First United Methodist Church’s response to President Donald Trump’s executive orders on immigration follow the response of the United Methodist Bishops of the State of Texas in an open letter to other Methodist churches in Texas.

“Accordingly, we call upon President Trump, Governor Abbott and the leaders of our nation and state to seek a more compassionate response to immigrants and refugees,” the letter stated.

Within the last couple of months, both Simpson and Frenzel said they have found themselves becoming better facilitators during controversial conversations about topics such as immigration and how they offer scripture rather than handing out their perspectives.

“I find scripture much more compelling than some person’s argument for or against something,” Simpson said.

Simpson and Frenzel spoke about the Bible’s many narratives of hospitality and how the simplicity of these stories does not equip us with all the answers to complicated social issues. Simpson said how these hospitality narratives are “foundational” to recognizing that we all children of God. Brandon went on to explain that when Jesus said love your neighbor, he meant everyone.

“For us, in a sense, the Gospel is radical,” Frenzel said. “There is nothing commonplace about it. It’s radical love; it’s radical grace. We believe that we offer grace and hope to all people.”

Frenzel explained how complicated their role as pastors is because they are trying to speak to everyone. Both pastors have seen how their congregation has become more aware of how diverse the political views are among each other.

“Several months ago, I think they would have all thought, ‘We all think the same thing, we all feel the same and we would all vote the same way,’” Simpson said.

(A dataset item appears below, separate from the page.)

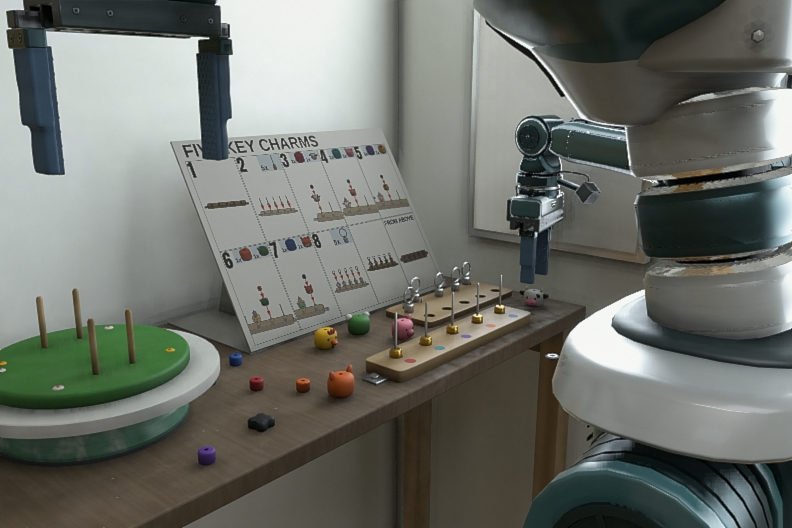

First United Methodist Church is not currently a sanctuary church, but Frenzel and Simpson said the situation has not risen for a decision to be made about sanctuary church status. Simpson said it would be on a case-by-case basis, and it is a decision that would have to include the entire church. Simpson and Frenzel went on to agree on their hopes for the future.

“Our city, our nation and our world will look more like the kingdom of God,” Simpson said. “It is a big ask and it takes a lot of work.”